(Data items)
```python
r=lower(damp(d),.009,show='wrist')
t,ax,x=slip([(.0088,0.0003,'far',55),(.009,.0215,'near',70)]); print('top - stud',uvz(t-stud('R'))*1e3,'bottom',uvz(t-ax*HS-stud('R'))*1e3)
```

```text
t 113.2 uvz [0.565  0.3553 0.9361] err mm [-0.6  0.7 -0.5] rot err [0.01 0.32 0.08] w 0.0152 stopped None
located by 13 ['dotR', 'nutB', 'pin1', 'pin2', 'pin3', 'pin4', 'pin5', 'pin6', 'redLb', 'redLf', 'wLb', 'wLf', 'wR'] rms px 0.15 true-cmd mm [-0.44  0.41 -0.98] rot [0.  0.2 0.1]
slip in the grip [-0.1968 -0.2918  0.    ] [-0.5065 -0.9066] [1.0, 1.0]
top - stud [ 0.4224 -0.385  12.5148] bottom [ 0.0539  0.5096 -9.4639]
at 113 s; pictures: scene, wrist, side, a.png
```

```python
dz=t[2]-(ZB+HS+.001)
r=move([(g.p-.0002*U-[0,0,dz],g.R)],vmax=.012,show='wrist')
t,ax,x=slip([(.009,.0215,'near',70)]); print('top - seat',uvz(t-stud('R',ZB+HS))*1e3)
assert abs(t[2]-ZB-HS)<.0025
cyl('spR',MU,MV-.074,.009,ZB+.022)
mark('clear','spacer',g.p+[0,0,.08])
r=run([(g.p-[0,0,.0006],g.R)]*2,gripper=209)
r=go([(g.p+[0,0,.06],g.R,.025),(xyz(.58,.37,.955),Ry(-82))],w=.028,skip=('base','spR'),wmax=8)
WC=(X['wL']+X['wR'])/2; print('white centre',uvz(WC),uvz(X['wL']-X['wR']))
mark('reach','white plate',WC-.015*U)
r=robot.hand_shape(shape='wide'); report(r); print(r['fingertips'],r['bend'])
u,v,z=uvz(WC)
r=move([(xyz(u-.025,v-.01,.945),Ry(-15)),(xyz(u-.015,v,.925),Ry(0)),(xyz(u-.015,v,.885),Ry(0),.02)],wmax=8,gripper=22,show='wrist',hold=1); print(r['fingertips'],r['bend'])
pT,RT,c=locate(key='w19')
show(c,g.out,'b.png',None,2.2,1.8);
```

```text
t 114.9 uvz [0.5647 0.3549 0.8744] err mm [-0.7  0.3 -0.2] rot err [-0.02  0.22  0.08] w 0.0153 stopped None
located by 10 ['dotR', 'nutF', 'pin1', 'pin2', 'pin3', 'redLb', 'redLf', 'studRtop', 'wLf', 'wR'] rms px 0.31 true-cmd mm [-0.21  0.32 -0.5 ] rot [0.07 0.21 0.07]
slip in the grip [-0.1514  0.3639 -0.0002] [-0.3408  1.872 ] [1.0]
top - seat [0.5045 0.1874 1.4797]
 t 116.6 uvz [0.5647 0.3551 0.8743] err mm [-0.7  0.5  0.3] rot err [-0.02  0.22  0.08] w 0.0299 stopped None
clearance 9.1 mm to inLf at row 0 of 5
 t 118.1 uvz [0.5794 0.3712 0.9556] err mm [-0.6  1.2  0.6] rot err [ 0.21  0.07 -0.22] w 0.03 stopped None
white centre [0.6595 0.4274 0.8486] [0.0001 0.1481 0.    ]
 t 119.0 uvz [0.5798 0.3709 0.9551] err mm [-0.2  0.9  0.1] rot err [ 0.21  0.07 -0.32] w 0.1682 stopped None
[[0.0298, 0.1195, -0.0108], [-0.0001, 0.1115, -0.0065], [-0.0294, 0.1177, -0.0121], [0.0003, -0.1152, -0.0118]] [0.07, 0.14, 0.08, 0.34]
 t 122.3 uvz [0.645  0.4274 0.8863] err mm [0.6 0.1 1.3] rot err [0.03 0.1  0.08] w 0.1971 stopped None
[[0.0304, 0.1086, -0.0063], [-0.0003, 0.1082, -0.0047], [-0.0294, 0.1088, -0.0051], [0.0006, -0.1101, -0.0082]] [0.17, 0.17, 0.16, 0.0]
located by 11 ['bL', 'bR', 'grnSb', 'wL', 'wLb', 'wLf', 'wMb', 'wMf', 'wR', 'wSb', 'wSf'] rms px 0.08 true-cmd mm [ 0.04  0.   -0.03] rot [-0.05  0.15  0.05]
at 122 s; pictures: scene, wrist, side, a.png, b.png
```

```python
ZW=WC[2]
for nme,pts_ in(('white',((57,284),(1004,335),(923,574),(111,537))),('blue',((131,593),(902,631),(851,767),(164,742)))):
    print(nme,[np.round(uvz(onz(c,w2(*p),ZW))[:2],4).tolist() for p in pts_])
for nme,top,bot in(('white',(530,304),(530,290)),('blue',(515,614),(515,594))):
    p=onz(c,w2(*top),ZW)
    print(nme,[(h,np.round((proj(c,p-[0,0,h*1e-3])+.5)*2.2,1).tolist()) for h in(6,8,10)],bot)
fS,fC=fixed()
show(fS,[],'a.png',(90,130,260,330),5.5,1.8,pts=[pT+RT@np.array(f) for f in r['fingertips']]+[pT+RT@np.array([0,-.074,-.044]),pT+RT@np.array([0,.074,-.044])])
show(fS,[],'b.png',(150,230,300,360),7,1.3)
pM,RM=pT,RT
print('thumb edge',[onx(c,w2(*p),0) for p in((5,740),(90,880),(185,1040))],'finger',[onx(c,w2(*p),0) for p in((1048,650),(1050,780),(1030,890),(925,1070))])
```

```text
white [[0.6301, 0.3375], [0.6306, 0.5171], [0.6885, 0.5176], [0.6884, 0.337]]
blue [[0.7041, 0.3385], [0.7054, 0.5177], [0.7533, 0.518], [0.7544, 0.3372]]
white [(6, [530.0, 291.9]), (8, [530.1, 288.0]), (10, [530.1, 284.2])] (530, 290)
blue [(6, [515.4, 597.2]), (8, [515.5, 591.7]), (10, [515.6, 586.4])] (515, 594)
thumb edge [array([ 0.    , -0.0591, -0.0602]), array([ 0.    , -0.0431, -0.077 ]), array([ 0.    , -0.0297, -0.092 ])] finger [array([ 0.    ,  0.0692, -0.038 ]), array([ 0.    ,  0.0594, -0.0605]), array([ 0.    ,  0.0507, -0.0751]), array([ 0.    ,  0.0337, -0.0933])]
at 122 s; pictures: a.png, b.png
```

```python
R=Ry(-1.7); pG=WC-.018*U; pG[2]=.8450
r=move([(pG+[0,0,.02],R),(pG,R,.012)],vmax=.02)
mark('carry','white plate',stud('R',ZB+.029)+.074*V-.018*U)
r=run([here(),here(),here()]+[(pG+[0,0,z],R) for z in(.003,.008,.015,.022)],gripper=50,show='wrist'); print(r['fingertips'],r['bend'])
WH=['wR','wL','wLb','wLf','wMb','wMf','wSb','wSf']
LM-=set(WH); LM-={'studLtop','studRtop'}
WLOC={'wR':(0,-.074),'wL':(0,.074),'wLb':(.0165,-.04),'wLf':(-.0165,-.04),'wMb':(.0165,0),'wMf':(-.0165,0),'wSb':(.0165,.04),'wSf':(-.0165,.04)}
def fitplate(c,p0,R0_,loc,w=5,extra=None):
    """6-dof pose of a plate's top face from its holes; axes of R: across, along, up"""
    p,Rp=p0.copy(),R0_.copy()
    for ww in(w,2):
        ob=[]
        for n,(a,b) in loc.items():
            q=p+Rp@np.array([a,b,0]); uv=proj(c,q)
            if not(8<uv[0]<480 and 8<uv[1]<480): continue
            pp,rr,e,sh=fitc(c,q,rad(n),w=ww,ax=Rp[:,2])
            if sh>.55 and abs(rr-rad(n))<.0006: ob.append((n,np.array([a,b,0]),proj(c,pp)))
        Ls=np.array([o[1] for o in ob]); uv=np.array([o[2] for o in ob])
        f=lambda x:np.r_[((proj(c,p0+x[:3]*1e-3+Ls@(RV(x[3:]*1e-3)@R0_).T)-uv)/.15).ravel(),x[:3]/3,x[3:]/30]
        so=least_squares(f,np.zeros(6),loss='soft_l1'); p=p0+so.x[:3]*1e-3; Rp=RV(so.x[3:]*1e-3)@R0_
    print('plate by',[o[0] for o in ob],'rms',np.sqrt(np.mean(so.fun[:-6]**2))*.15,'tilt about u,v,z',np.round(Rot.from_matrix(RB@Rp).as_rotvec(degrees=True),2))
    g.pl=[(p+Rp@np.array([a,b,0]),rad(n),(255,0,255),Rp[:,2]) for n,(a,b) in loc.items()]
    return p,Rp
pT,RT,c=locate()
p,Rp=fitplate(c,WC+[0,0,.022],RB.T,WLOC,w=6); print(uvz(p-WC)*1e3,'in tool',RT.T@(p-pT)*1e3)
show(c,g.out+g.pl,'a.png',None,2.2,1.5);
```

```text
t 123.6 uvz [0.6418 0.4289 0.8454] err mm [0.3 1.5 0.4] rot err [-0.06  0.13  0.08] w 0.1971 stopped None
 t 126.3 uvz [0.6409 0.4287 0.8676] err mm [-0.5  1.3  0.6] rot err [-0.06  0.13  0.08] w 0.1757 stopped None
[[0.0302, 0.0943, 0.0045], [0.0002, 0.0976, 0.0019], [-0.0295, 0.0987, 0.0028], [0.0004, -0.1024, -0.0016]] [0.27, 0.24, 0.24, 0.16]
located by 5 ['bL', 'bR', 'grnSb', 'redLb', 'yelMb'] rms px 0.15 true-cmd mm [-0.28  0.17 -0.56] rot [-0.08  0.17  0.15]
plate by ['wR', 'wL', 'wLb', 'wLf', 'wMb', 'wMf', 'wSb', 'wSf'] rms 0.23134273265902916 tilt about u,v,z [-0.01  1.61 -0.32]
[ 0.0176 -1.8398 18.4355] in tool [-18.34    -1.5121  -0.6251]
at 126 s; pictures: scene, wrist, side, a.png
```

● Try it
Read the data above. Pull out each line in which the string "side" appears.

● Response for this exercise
at 113 s; pictures: scene, wrist, side, a.png
at 122 s; pictures: scene, wrist, side, a.png, b.png
at 126 s; pictures: scene, wrist, side, a.png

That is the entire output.